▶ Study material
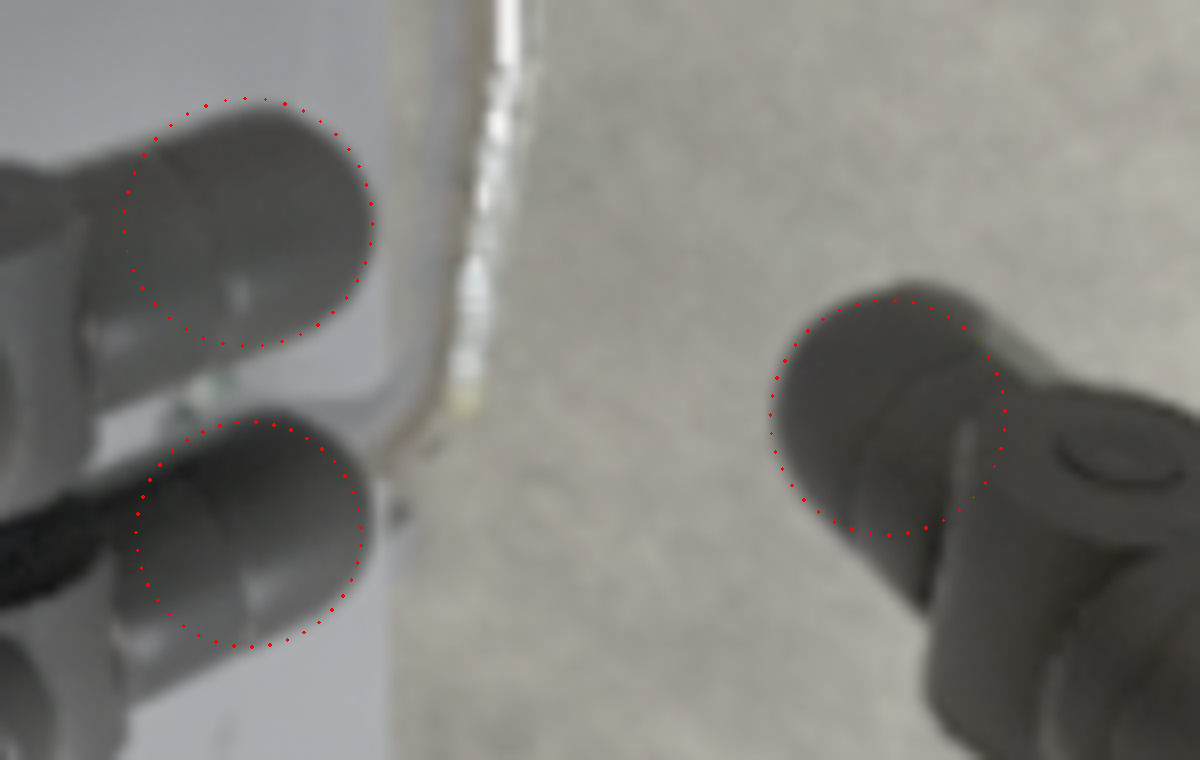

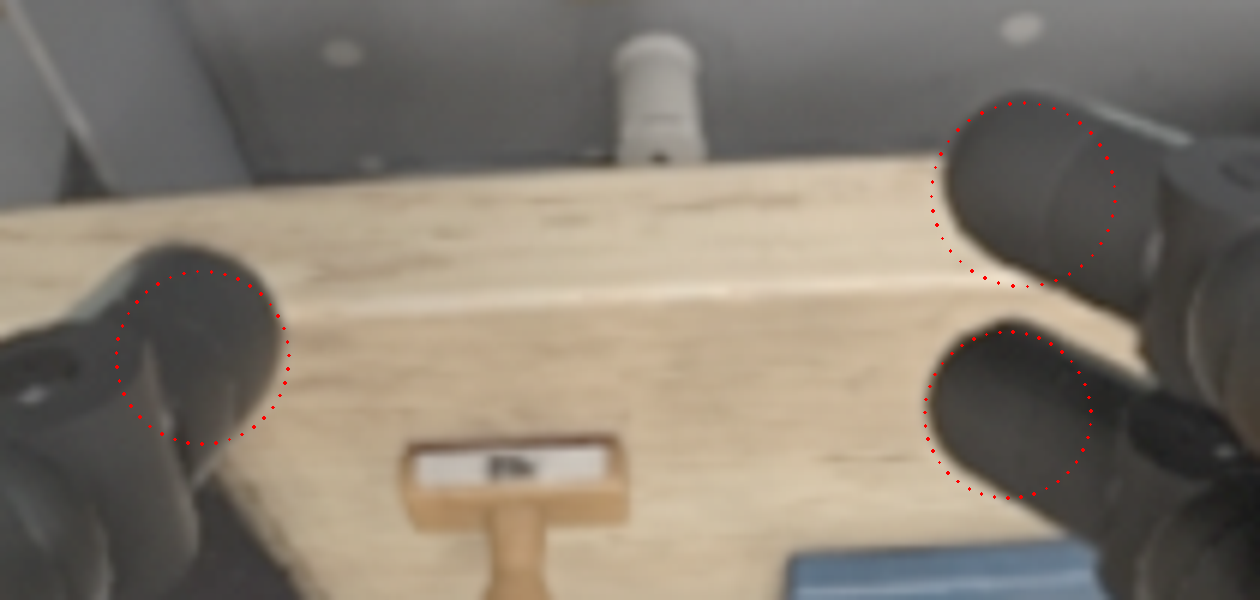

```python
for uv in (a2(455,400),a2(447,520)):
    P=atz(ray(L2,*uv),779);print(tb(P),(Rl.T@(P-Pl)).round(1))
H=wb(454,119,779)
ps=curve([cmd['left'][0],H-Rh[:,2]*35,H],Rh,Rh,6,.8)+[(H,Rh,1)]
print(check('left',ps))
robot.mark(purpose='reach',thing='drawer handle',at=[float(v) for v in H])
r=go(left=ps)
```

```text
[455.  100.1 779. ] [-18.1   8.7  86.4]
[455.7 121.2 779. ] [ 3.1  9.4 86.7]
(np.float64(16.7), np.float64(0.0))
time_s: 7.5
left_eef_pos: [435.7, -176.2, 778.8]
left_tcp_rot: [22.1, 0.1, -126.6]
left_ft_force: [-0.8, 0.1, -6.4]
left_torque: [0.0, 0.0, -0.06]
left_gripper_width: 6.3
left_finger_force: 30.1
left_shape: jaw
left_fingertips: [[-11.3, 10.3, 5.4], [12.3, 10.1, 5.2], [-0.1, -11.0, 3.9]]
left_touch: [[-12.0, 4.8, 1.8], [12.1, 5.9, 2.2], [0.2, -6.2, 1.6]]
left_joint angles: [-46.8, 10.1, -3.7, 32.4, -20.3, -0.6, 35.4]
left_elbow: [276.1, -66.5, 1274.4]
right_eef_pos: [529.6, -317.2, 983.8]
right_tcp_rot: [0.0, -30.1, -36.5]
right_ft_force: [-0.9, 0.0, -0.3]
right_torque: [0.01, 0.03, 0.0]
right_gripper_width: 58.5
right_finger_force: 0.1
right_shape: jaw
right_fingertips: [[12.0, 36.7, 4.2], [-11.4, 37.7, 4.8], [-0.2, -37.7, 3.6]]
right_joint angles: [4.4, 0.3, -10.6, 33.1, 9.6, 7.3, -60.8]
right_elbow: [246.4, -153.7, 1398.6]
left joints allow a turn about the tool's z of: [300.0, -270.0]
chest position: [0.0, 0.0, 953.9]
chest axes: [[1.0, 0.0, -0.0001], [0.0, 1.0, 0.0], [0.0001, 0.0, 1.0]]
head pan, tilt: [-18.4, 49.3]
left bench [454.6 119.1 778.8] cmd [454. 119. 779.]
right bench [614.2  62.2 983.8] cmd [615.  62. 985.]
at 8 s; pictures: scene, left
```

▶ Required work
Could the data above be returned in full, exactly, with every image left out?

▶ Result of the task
```python
for uv in (a2(455,400),a2(447,520)):
    P=atz(ray(L2,*uv),779);print(tb(P),(Rl.T@(P-Pl)).round(1))
H=wb(454,119,779)
ps=curve([cmd['left'][0],H-Rh[:,2]*35,H],Rh,Rh,6,.8)+[(H,Rh,1)]
print(check('left',ps))
robot.mark(purpose='reach',thing='drawer handle',at=[float(v) for v in H])
r=go(left=ps)
```

```text
[455.  100.1 779. ] [-18.1   8.7  86.4]
[455.7 121.2 779. ] [ 3.1  9.4 86.7]
(np.float64(16.7), np.float64(0.0))
time_s: 7.5
left_eef_pos: [435.7, -176.2, 778.8]
left_tcp_rot: [22.1, 0.1, -126.6]
left_ft_force: [-0.8, 0.1, -6.4]
left_torque: [0.0, 0.0, -0.06]
left_gripper_width: 6.3
left_finger_force: 30.1
left_shape: jaw
left_fingertips: [[-11.3, 10.3, 5.4], [12.3, 10.1, 5.2], [-0.1, -11.0, 3.9]]
left_touch: [[-12.0, 4.8, 1.8], [12.1, 5.9, 2.2], [0.2, -6.2, 1.6]]
left_joint angles: [-46.8, 10.1, -3.7, 32.4, -20.3, -0.6, 35.4]
left_elbow: [276.1, -66.5, 1274.4]
right_eef_pos: [529.6, -317.2, 983.8]
right_tcp_rot: [0.0, -30.1, -36.5]
right_ft_force: [-0.9, 0.0, -0.3]
right_torque: [0.01, 0.03, 0.0]
right_gripper_width: 58.5
right_finger_force: 0.1
right_shape: jaw
right_fingertips: [[12.0, 36.7, 4.2], [-11.4, 37.7, 4.8], [-0.2, -37.7, 3.6]]
right_joint angles: [4.4, 0.3, -10.6, 33.1, 9.6, 7.3, -60.8]
right_elbow: [246.4, -153.7, 1398.6]
left joints allow a turn about the tool's z of: [300.0, -270.0]
chest position: [0.0, 0.0, 953.9]
chest axes: [[1.0, 0.0, -0.0001], [0.0, 1.0, 0.0], [0.0001, 0.0, 1.0]]
head pan, tilt: [-18.4, 49.3]
left bench [454.6 119.1 778.8] cmd [454. 119. 779.]
right bench [614.2  62.2 983.8] cmd [615.  62. 985.]
at 8 s; pictures: scene, left
```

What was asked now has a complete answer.